Entre las muchas locuras de estos meses de locura una de las más destacadas es la del lenguaje. Desde que el día 10 de marzo la situación se le complicó al gobierno definitivamente, y hasta ahora, una de las soluciones más bizarras que el presidente y sus asesores se han sacado de la manga ha sido la de reinventarse la manera de hablar.

No es nada nuevo.
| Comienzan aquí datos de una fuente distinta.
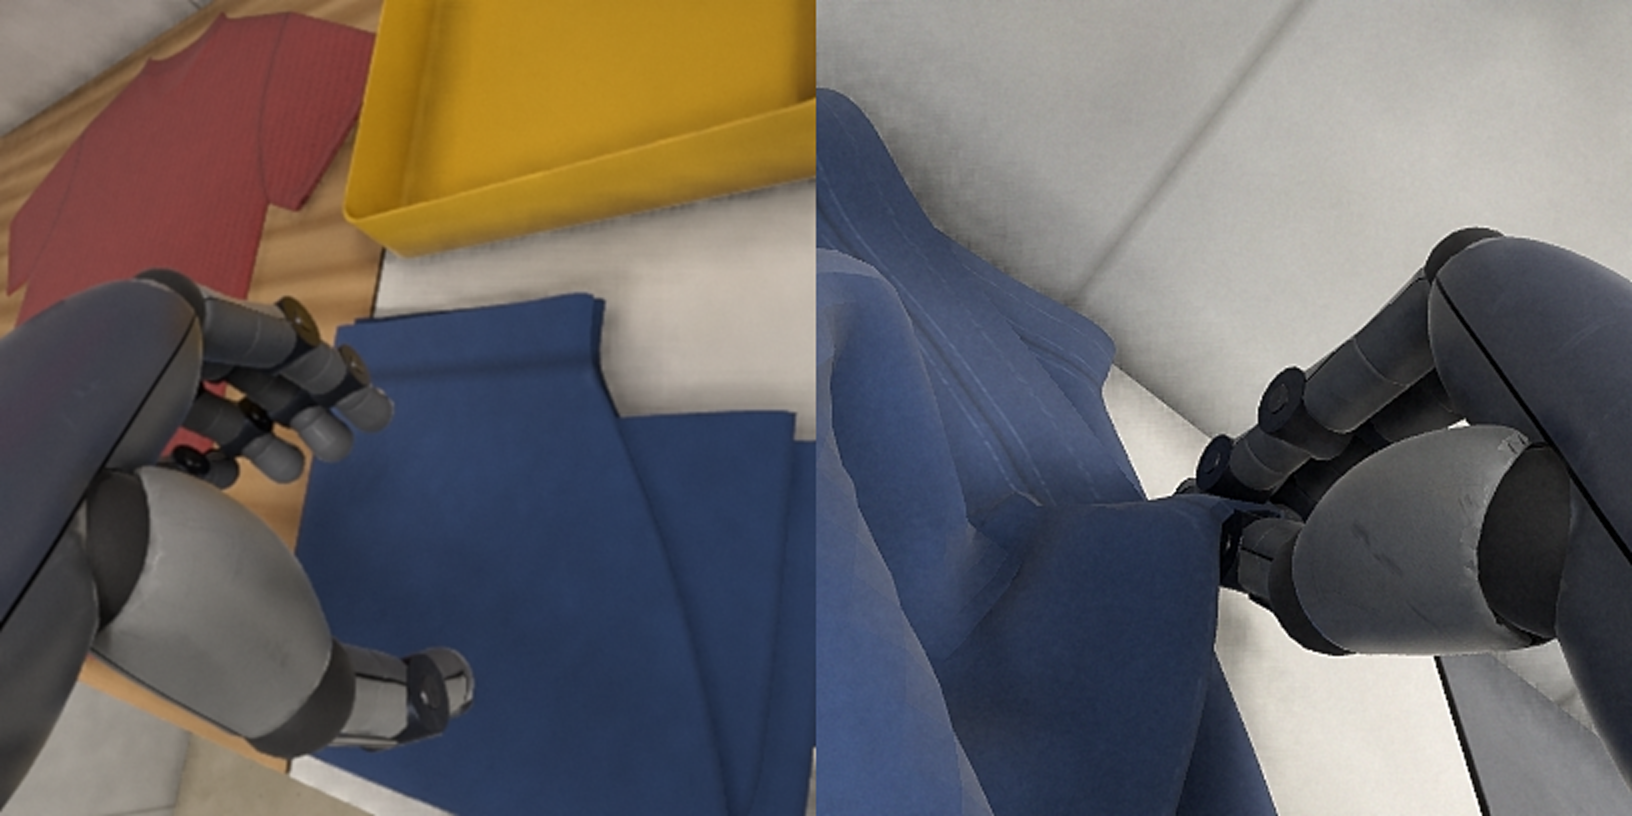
Hace años que la política se aferra al lenguaje para no reconocer su ausencia de soluciones y se inventa extrañas maneras de no llamar a las cosas por su nombre. No les voy a poner ejemplos, hagan ustedes el ejercicio de rebuscar denominaciones nuevas para realidades antiguas y se sorprenderán. Hace años que esto existe, pero debo confesar que la capacidad de Pedro Sánchez para reinventar la realidad a fuerza de reventar el lenguaje es única. Lo empezó a demostrar pronto, cuando a las peores cifras del partido socialista en unas elecciones generales, el 26 de junio de 2016, las tildó de «resultado histórico», y a partir de ahí se fue viniendo arriba con una capacidad admirable.
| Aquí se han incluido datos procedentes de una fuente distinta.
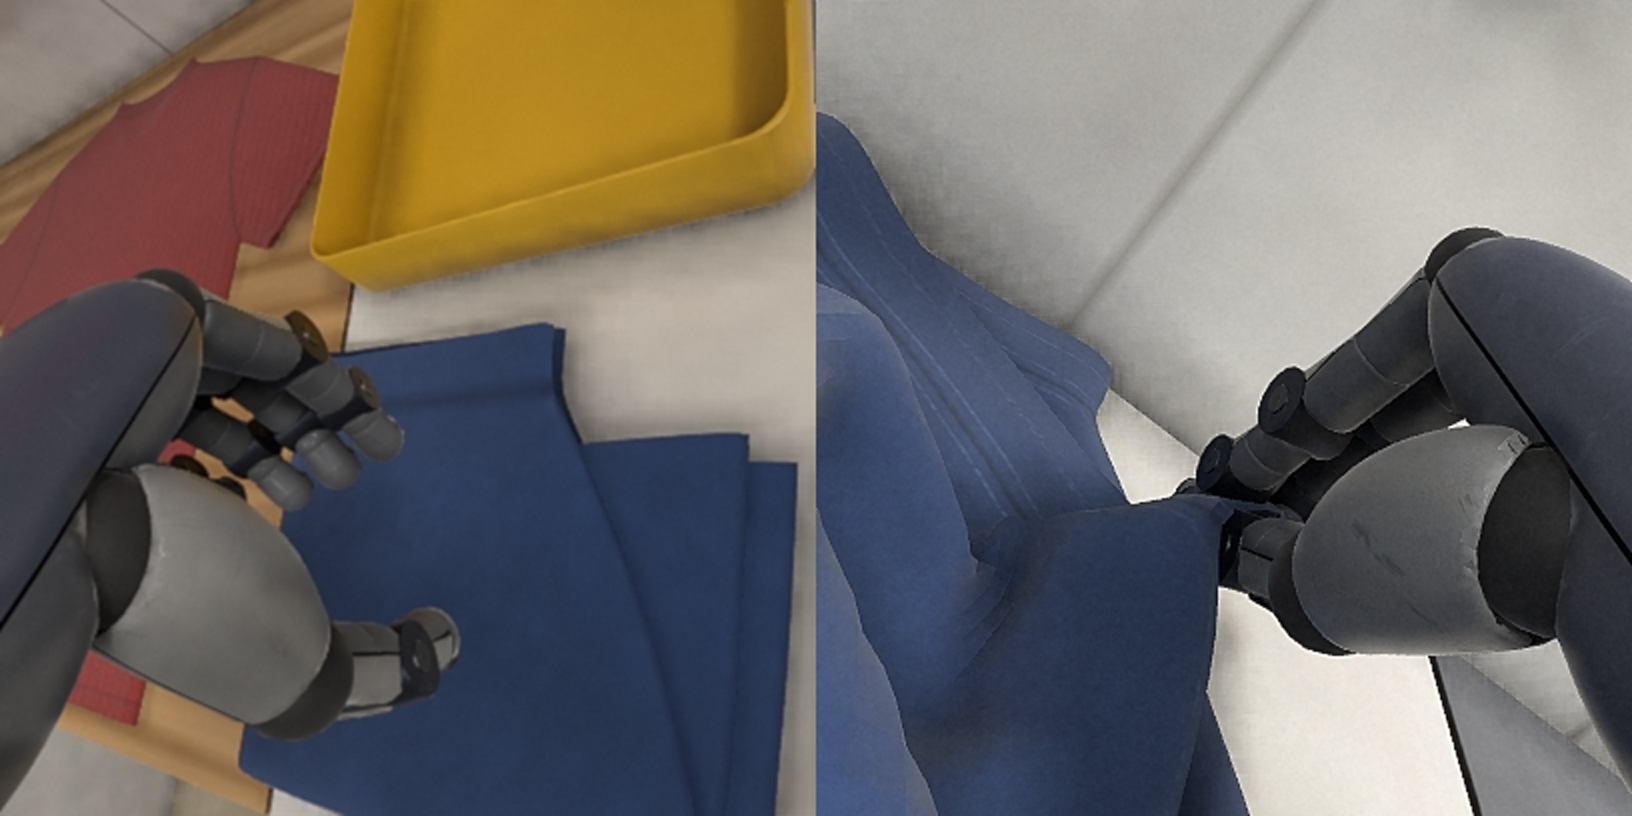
Para que mis amigos socialistas no se me enfaden, me apresuraré a decir que este pecado del lenguaje huero lo cometen también el resto de los políticos activos, pero me admitirán estos amigos que los dioses dotan a unos de virtudes que no nos dan a otros y a Pedro Sánchez le han dotado de una capacidad infinita de hablar sin decir nada a base de un vocabulario formado por tres tipos de palabras: vacías, inventadas e inevitables, entendiendo por estas últimas las preposiciones, las conjunciones y los adverbios terminados en mente.

Orwell entra en escena
Cuando el personal se desespera ante este maremágnum de lenguaje político perfectamente degradado, se suele acudir a Orwell y a la neolengua descrita en su novela 1984. El recurso a Orwell no es descabellado: le dedicó muchas páginas a poner en evidencia el deterioro del lenguaje en la política (¡ya entonces!) y se han citado millones de veces sus seis reglas para escribir claro que, si nos las aplicáramos, nos dejarían a todos tan mudos como ágrafos. Pero es un error acudir a 1984 para buscar equivalencias con la situación actual. La neolengua que Orwell ideó para su distopía arrancaba de un principio esencial: lo que no se puede decir, no puede ser pensado; por tanto, bastaría con eliminar palabras para hacer desaparecer lo que esa realidad representa. Así, eliminando palabras como libertad, democracia o justicia, por ejemplo, cualquier dictadorzuelo que se precie tendría la vida resuelta.

Orwell estaba muy obsesionado con el modo obsceno con que se utiliza el lenguaje en el mundo de la política y el periodismo, y pensaba, a la vista de las amenazas que se cernían sobre su mundo (la novela está escrita en unos inquietantes años posbélicos, cuando la guerra fría está empezando a plasmarse) que la fuerza bruta de Stalin era el mejor modelo para plasmar los riesgos de las democracias.

Pero en esto (solo en esto, porque en otras muchas cosas fue un precursor), Orwell se equivocaba. El mejor modo de desvirtuar la realidad es, muy al contrario de lo que persigue el Ministerio de la Verdad, llenarla de palabras vacías, convertirla en un enorme tapiz de conceptos hueros, de locuciones inventadas, de pretendidas ingeniosidades, de manera que uno termina por no saber a qué nos estamos refiriendo ni de qué va el tema que se nos propone.

Pedro Sánchez -y sus adláteres, que no le van a la zaga- es un genio en esta nueva neolengua, opuesta a la del Gran Hermano, y perfectamente adecuada a la nueva normalidad con la que, según él, vamos a encontrarnos a la vuelta de la esquina.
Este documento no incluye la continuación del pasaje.